What a Butterfly Boasts In

It is now midnight, I am watching an Autumn Leaf caterpillar in the midst of pupating itself as I write this in my notebook. Maybe it’s the coffee. My husband and kids were already sound asleep and I left my phone in the bedroom. I do not have any picture or video taken of the process so attached here is a video I took from the YouTube.

As I watch the caterpillar attaching itself to a stem; twitching, squeezing and shrinking itself into almost one third its original size some four hours ago, I cannot help but to contemplate on the meaning of its life.

What is the purpose of this little creature’s life? To be a beautiful butterfly. And then what? Be a bird’s prey, or die some 30 days after?

Ah, if only it could talk, the caterpillar would have protested! Why the hassle, why the painful process? For such a pathetic purpose, that cannot be!

But thanks be to GOD, as one watches the caterpillar’s journey from one ugly, creepy thing; molting itself into a pupa, and to finally emerging as a splendid butterfly, one cannot only learn about the life cycle of a biology subject, or contemplate on life’s meaning, without also raising to his lips praises to the magnificent GOD, the Creator of this little caterpillar, and of all living beings.

In fact, it is impossible for one to observe the Nature, and not be awed by its beauty, order and wisdom. And as one stands in awe of the wonder of all these, it is impossible not to acknowledge its Creator and lift up proper praises due Him.

No, I say so not because of an overly religious sentiment. Instead, it is the most making sense response. Just as one should naturally credit the artist behind a masterpiece, and applaud the composer behind a moving music, acknowledging the existence of a brilliant Mastermind behind the very existence of this caterpillar, and give Him glory for the awe-inspiring handiwork that the final beautiful butterfly is, is only the most natural, honest and logical thing to do.

The glorifying of GOD, and His enjoyment – which He graciously shares with man. This, is the purpose of the butterfly-caterpillar’s life.
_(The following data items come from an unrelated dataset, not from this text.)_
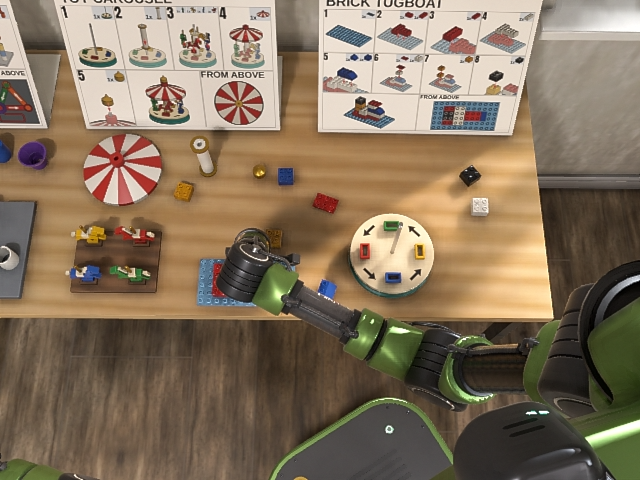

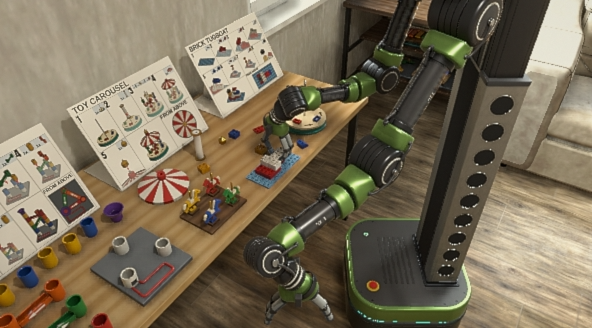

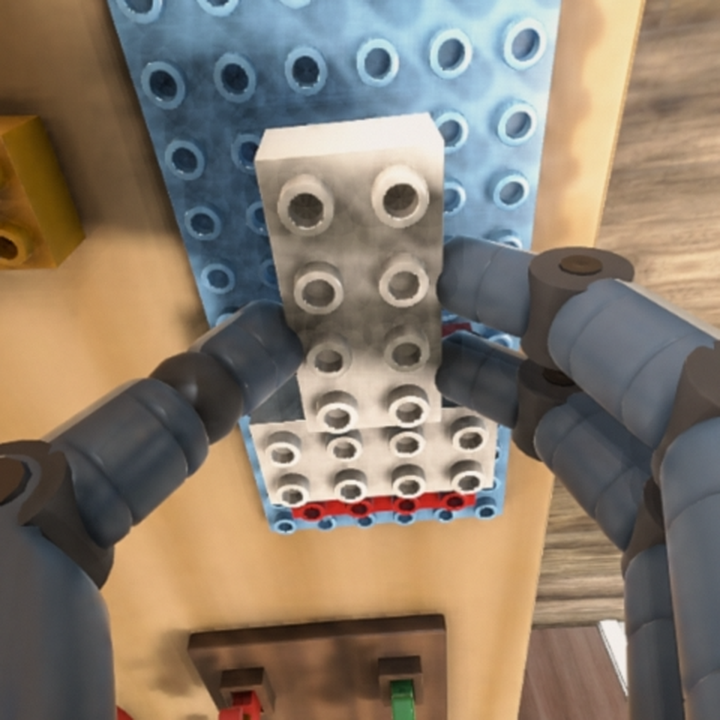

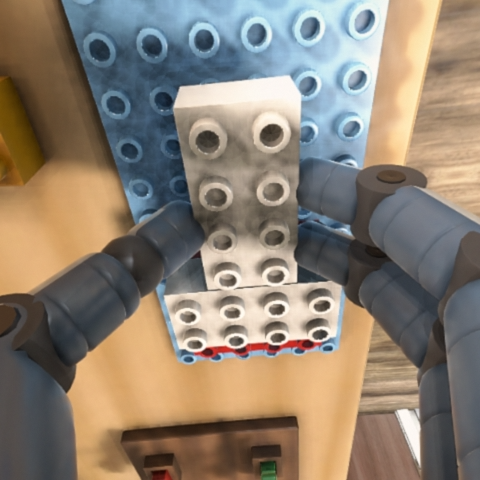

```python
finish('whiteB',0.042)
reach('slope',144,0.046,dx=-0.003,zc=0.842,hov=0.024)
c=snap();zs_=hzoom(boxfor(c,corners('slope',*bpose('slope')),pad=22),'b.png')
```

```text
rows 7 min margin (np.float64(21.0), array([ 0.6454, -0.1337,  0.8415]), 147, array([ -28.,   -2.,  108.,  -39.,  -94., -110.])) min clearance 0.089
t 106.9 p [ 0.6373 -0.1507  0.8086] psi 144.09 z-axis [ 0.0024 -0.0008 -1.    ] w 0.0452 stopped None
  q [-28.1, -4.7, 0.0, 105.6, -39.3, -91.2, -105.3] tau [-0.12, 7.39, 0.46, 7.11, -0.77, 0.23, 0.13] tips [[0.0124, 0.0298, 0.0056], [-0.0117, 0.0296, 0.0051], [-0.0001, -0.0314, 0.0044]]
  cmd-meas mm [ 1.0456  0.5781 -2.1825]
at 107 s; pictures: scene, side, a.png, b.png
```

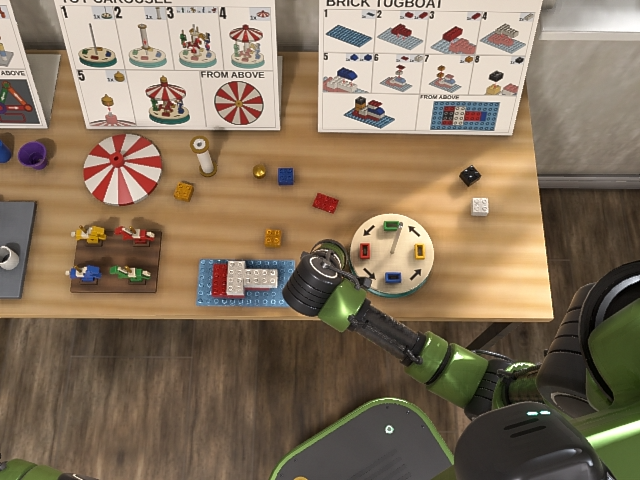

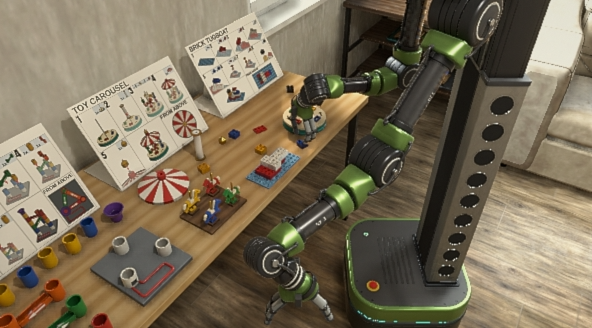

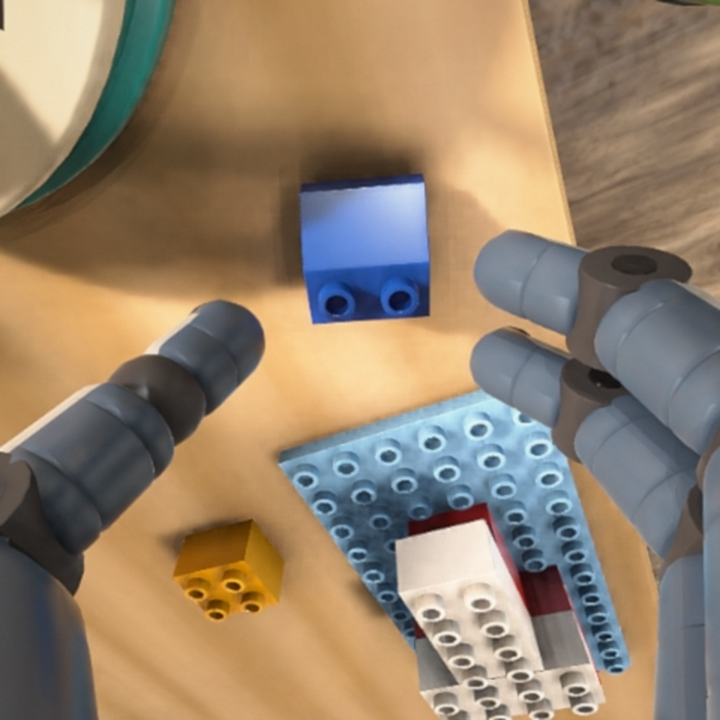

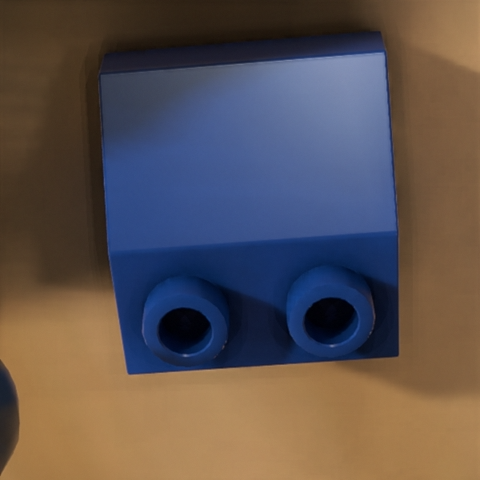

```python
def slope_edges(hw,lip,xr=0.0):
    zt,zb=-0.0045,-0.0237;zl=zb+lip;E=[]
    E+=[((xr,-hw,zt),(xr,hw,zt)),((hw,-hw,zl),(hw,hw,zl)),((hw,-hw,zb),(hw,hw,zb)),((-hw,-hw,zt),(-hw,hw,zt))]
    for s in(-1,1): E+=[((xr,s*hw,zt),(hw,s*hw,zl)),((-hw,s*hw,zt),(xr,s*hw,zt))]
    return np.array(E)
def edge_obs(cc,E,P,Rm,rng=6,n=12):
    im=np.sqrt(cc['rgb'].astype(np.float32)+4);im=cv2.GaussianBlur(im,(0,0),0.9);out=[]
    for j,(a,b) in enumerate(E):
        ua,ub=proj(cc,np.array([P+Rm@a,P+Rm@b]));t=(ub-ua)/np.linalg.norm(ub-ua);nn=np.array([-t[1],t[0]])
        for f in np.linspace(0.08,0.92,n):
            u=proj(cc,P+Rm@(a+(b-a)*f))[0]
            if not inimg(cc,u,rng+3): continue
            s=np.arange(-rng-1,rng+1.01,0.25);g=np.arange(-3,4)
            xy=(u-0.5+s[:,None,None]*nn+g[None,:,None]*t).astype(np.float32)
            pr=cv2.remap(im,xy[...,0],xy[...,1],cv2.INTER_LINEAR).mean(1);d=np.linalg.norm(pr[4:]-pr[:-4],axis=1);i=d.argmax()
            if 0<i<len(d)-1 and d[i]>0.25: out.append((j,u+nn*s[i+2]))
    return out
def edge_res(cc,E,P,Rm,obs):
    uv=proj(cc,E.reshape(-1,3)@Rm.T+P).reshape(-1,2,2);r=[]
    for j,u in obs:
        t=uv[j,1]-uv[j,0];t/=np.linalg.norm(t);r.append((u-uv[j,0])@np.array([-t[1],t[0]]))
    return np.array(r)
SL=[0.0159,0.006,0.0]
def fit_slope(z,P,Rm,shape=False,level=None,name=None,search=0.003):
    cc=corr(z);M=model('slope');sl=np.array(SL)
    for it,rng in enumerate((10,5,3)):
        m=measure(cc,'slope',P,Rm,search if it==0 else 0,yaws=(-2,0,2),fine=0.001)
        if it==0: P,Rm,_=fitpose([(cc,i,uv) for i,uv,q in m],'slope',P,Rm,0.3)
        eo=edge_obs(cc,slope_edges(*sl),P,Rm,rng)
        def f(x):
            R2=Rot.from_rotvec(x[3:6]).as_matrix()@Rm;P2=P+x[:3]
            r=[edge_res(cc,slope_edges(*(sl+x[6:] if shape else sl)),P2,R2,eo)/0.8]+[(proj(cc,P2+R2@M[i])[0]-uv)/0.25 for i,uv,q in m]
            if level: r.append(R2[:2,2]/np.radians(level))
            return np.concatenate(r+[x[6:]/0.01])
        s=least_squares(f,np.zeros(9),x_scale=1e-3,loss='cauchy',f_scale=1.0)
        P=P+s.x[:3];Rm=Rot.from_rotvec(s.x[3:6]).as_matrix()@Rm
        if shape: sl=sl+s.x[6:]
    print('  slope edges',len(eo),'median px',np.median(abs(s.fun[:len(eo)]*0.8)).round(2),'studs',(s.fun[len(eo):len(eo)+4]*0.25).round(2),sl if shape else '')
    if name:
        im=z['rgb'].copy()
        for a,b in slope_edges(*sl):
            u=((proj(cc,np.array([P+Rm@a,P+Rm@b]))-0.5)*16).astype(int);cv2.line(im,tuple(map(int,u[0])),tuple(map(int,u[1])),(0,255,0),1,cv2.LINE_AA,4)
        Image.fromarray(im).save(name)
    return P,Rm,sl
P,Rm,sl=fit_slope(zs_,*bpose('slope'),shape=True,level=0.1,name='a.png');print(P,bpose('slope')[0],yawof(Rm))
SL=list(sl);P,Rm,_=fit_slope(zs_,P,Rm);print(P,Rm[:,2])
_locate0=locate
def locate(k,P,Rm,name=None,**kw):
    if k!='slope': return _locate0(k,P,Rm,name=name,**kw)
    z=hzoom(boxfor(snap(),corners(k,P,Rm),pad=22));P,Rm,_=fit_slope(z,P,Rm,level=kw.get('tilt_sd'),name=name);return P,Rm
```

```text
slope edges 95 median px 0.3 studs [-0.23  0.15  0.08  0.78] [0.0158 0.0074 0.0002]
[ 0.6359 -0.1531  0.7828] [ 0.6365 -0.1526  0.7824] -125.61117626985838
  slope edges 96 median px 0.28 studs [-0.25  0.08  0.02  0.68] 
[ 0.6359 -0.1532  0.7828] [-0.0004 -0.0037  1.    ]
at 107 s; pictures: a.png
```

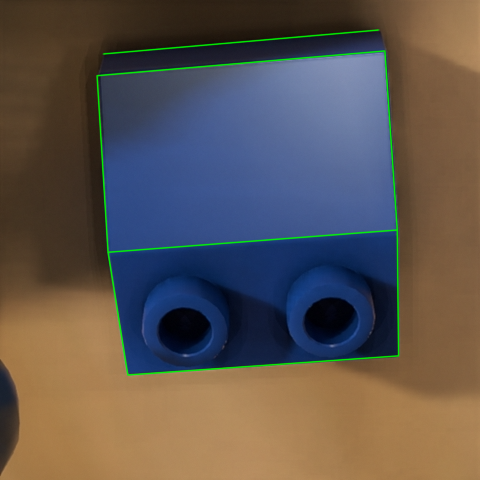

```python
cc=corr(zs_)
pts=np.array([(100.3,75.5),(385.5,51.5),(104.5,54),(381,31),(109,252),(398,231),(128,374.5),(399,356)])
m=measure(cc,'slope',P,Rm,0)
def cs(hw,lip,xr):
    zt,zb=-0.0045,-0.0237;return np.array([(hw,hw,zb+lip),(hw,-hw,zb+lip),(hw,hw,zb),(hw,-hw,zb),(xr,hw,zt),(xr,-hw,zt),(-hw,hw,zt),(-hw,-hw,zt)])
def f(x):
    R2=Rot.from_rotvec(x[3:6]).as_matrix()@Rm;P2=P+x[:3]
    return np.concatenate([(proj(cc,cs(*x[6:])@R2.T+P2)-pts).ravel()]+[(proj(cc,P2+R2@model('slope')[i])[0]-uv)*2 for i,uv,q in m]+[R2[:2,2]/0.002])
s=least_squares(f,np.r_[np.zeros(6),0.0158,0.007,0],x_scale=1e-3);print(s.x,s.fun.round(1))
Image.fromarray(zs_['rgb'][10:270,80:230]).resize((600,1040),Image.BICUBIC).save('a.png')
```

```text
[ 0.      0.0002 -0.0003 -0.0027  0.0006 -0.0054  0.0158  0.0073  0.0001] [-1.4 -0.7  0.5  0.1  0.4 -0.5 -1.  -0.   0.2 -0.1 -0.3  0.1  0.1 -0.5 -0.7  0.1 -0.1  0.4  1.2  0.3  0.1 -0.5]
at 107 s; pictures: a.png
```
This, is what its gorgeous wings boast of.

Let man observe and take heed, in all their splendor let they give glory to their Maker, to whom all honor, praise and adoration are due. Lest they boast in their foolish arrogance, and end up a prey to worldly vanity and die after a meaningless life of 70 or 80 years.

The caterpillar is still twitching and contracting, but I am done with my notes. So I am turning in, both of us have our own lives to fulfill tomorrow.

Monday, 29 May 2017

Little Nonas’ Nature Finds: Rearing Autumn Leaf Caterpillars

Our little nonas are very much fascinated with butterflies; their beautiful wings, in amazing array of patterns and colors. But we have never been able to get close enough to admire the detail of arts they carry on their wings.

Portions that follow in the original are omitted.